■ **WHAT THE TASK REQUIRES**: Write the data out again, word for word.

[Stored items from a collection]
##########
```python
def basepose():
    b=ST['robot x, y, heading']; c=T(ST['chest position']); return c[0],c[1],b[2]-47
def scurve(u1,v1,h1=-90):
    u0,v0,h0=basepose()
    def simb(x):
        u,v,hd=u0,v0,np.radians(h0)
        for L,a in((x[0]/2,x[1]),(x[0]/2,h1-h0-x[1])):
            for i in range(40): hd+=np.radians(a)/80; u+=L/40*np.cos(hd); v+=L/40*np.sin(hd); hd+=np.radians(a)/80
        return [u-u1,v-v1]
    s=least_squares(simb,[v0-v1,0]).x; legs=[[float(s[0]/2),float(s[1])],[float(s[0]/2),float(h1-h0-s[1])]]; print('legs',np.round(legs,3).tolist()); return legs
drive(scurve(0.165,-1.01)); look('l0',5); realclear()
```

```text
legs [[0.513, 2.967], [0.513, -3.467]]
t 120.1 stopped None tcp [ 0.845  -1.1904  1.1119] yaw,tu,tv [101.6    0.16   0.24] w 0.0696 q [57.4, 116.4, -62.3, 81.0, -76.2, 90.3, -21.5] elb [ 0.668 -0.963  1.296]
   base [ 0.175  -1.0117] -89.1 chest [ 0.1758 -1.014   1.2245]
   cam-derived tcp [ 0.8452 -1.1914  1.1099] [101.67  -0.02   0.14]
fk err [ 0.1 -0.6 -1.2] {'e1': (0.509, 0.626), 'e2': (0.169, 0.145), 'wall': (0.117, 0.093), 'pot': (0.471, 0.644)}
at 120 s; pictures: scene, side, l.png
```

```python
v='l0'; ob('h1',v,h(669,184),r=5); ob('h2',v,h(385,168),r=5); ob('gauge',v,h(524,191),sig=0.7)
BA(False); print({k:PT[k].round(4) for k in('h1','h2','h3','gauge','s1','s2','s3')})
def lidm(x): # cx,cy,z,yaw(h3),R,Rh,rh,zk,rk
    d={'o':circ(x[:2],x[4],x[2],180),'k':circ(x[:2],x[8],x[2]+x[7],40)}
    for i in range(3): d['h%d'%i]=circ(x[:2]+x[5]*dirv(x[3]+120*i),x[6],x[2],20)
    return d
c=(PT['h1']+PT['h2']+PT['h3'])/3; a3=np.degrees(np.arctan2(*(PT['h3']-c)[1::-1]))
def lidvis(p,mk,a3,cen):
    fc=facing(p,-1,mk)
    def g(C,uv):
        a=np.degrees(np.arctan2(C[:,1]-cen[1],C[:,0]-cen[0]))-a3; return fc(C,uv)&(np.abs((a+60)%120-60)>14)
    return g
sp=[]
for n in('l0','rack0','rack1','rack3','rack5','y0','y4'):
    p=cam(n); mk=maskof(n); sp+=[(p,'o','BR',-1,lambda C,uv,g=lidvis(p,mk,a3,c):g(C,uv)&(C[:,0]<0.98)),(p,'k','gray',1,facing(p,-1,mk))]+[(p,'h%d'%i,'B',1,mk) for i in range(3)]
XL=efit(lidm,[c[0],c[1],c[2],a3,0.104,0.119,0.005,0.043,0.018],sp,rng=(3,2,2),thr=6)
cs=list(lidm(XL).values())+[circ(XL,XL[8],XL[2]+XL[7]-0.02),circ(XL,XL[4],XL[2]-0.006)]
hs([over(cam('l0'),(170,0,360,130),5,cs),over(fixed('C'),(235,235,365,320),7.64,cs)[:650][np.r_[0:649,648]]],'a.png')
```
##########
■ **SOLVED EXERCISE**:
```python
def basepose():
    b=ST['robot x, y, heading']; c=T(ST['chest position']); return c[0],c[1],b[2]-47
def scurve(u1,v1,h1=-90):
    u0,v0,h0=basepose()
    def simb(x):
        u,v,hd=u0,v0,np.radians(h0)
        for L,a in((x[0]/2,x[1]),(x[0]/2,h1-h0-x[1])):
            for i in range(40): hd+=np.radians(a)/80; u+=L/40*np.cos(hd); v+=L/40*np.sin(hd); hd+=np.radians(a)/80
        return [u-u1,v-v1]
    s=least_squares(simb,[v0-v1,0]).x; legs=[[float(s[0]/2),float(s[1])],[float(s[0]/2),float(h1-h0-s[1])]]; print('legs',np.round(legs,3).tolist()); return legs
drive(scurve(0.165,-1.01)); look('l0',5); realclear()
```

```text
legs [[0.513, 2.967], [0.513, -3.467]]
t 120.1 stopped None tcp [ 0.845  -1.1904  1.1119] yaw,tu,tv [101.6    0.16   0.24] w 0.0696 q [57.4, 116.4, -62.3, 81.0, -76.2, 90.3, -21.5] elb [ 0.668 -0.963  1.296]
   base [ 0.175  -1.0117] -89.1 chest [ 0.1758 -1.014   1.2245]
   cam-derived tcp [ 0.8452 -1.1914  1.1099] [101.67  -0.02   0.14]
fk err [ 0.1 -0.6 -1.2] {'e1': (0.509, 0.626), 'e2': (0.169, 0.145), 'wall': (0.117, 0.093), 'pot': (0.471, 0.644)}
at 120 s; pictures: scene, side, l.png
```

```python
v='l0'; ob('h1',v,h(669,184),r=5); ob('h2',v,h(385,168),r=5); ob('gauge',v,h(524,191),sig=0.7)
BA(False); print({k:PT[k].round(4) for k in('h1','h2','h3','gauge','s1','s2','s3')})
def lidm(x): # cx,cy,z,yaw(h3),R,Rh,rh,zk,rk
    d={'o':circ(x[:2],x[4],x[2],180),'k':circ(x[:2],x[8],x[2]+x[7],40)}
    for i in range(3): d['h%d'%i]=circ(x[:2]+x[5]*dirv(x[3]+120*i),x[6],x[2],20)
    return d
c=(PT['h1']+PT['h2']+PT['h3'])/3; a3=np.degrees(np.arctan2(*(PT['h3']-c)[1::-1]))
def lidvis(p,mk,a3,cen):
    fc=facing(p,-1,mk)
    def g(C,uv):
        a=np.degrees(np.arctan2(C[:,1]-cen[1],C[:,0]-cen[0]))-a3; return fc(C,uv)&(np.abs((a+60)%120-60)>14)
    return g
sp=[]
for n in('l0','rack0','rack1','rack3','rack5','y0','y4'):
    p=cam(n); mk=maskof(n); sp+=[(p,'o','BR',-1,lambda C,uv,g=lidvis(p,mk,a3,c):g(C,uv)&(C[:,0]<0.98)),(p,'k','gray',1,facing(p,-1,mk))]+[(p,'h%d'%i,'B',1,mk) for i in range(3)]
XL=efit(lidm,[c[0],c[1],c[2],a3,0.104,0.119,0.005,0.043,0.018],sp,rng=(3,2,2),thr=6)
cs=list(lidm(XL).values())+[circ(XL,XL[8],XL[2]+XL[7]-0.02),circ(XL,XL[4],XL[2]-0.006)]
hs([over(cam('l0'),(170,0,360,130),5,cs),over(fixed('C'),(235,235,365,320),7.64,cs)[:650][np.r_[0:649,648]]],'a.png')
```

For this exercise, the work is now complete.